Jee-A van der Linde, senior economist at Oxford Economics Africa, says the cooler inflation rate of 2.8% in October was broadly in line with their expectations and they still expect that the Sarb will cut the repo rate by 25 basis points tomorrow.

“The disinflation run has now ended and the headline rate will pick up gradually over the coming months. We correctly predicted the inflation rate decline in October and decimal changes meant that our headline forecast of 2.9% was slightly off. The consensus forecast was for inflation of 3.1%.

“The October inflation rate follows a series of favourable inflation surprises but marks the last disinflation reading as headline inflation will increase gradually from November onwards. However, South Africa’s inflation rate in 2025 will average below the 4.5% we forecast for 2024.”

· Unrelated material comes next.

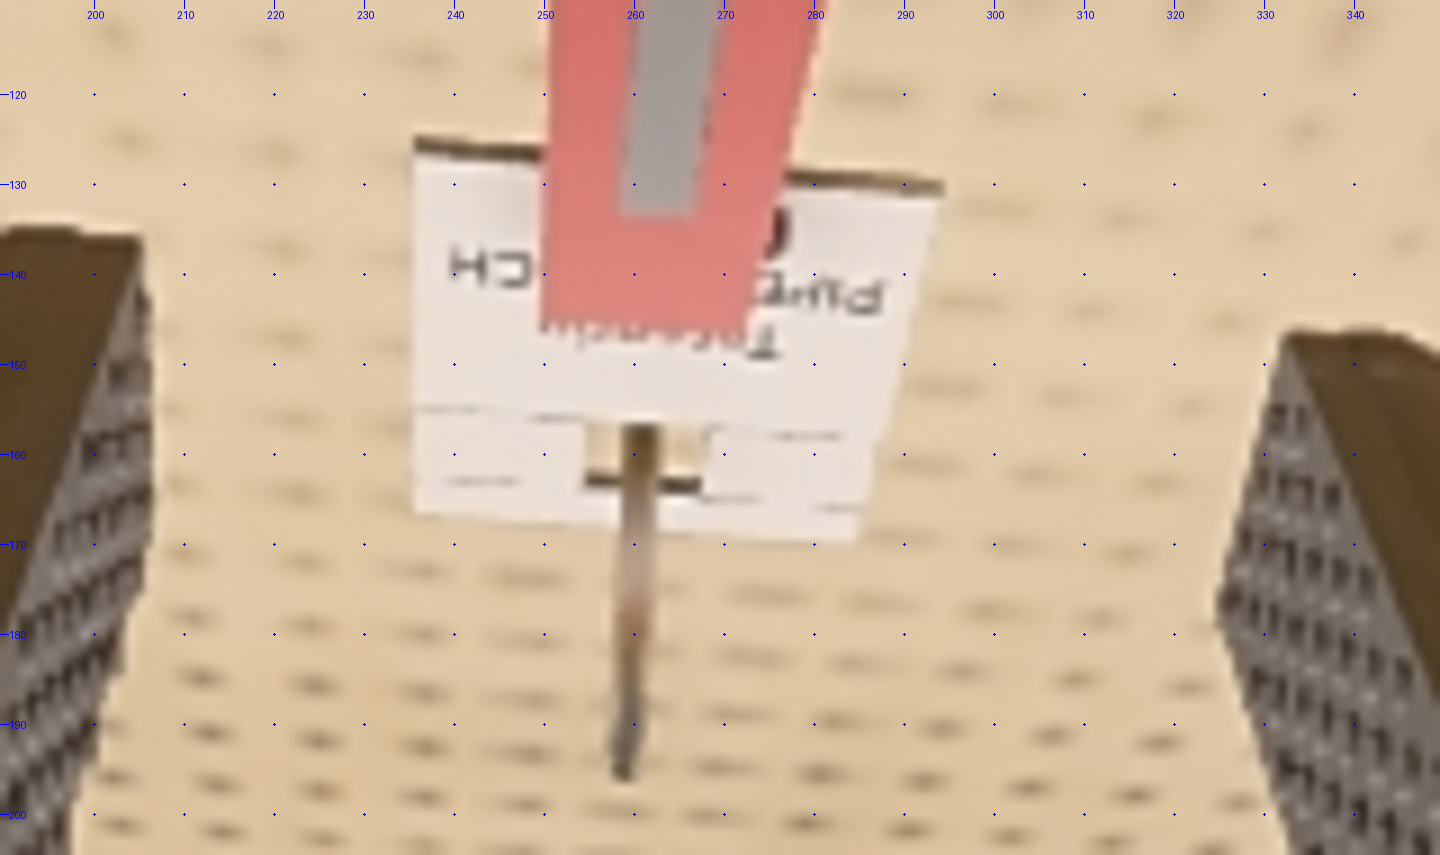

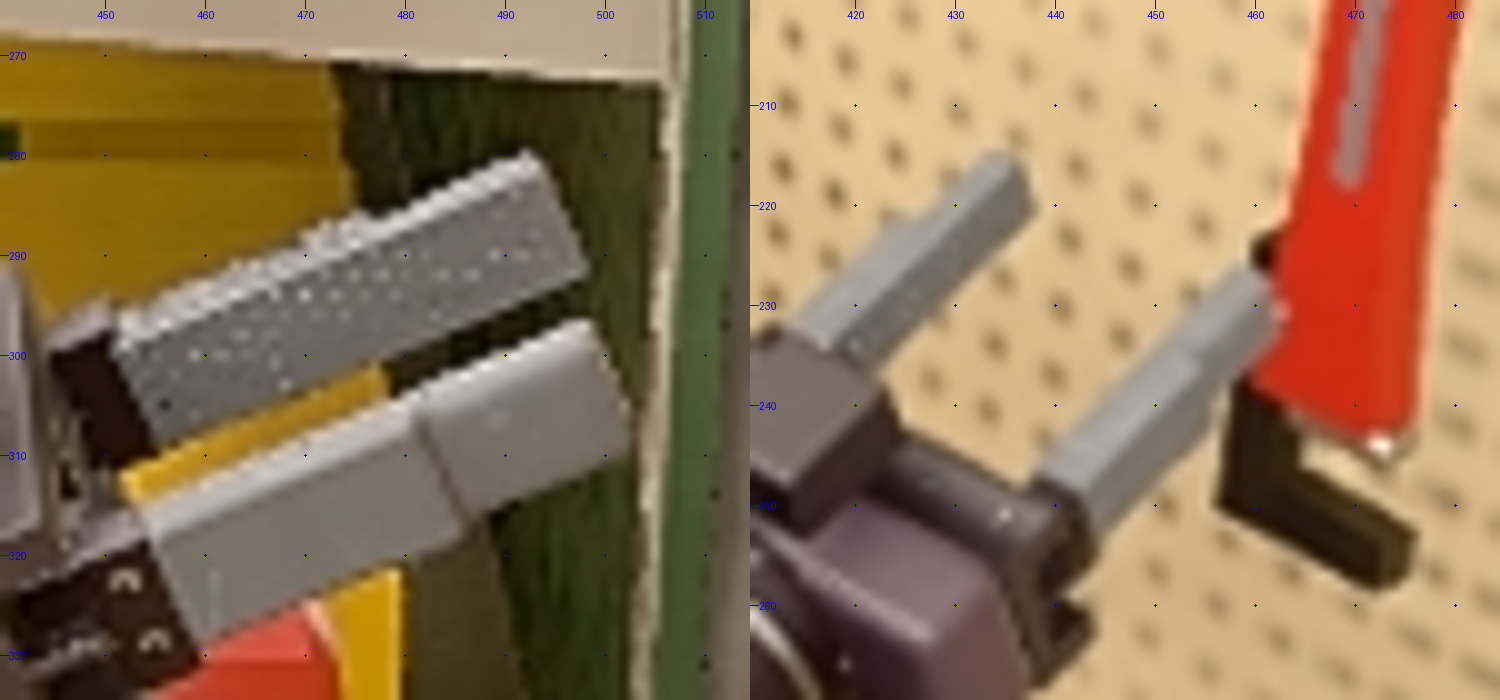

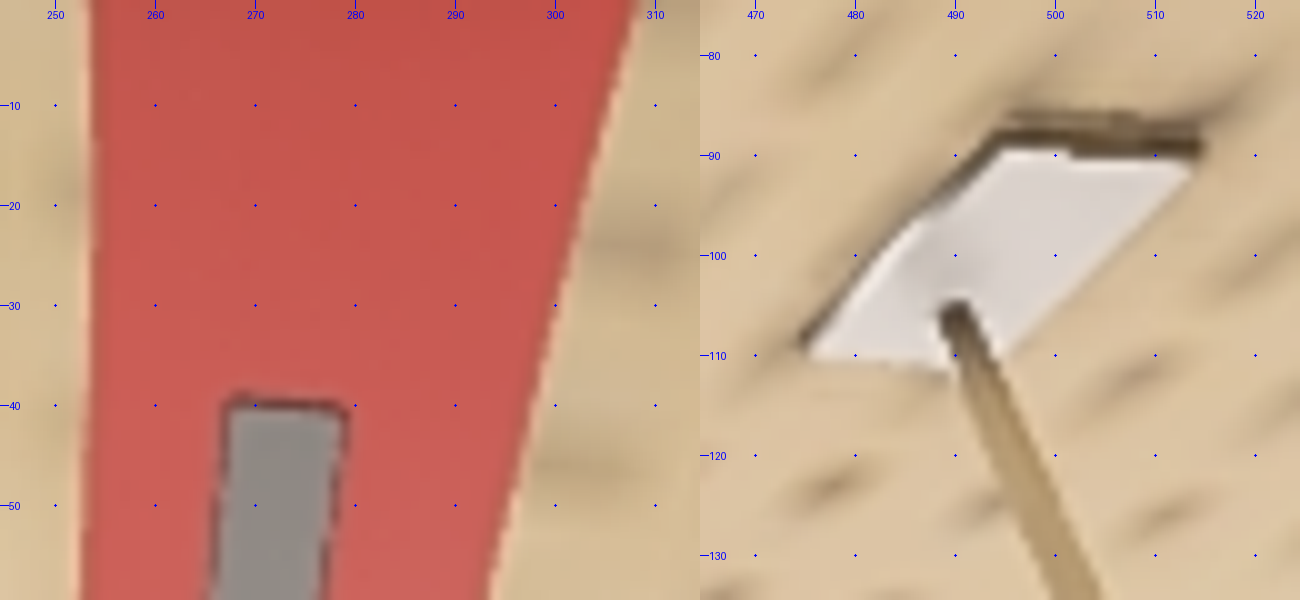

He says the benign inflation outlook means that the Sarb can move forward with its policy easing cycle next year although there are risks of slower US monetary policy normalisation which puts emerging market central banks on a path for fewer rate cuts.

“Our revised forecast expects 75 basis points in cumulative rate cuts in 2025 compared to our previous projection of 100 basis points. In addition, a weaker South African rand, primarily due to a stronger US dollar, poses a risk to the inflation forecast.

“The rand has been among the worst-performing emerging market currencies since Donald Trump’s election victory. We expect the rand to deteriorate over the coming months, with the local unit forecast to reach R18.0/US$ by mid-2025.”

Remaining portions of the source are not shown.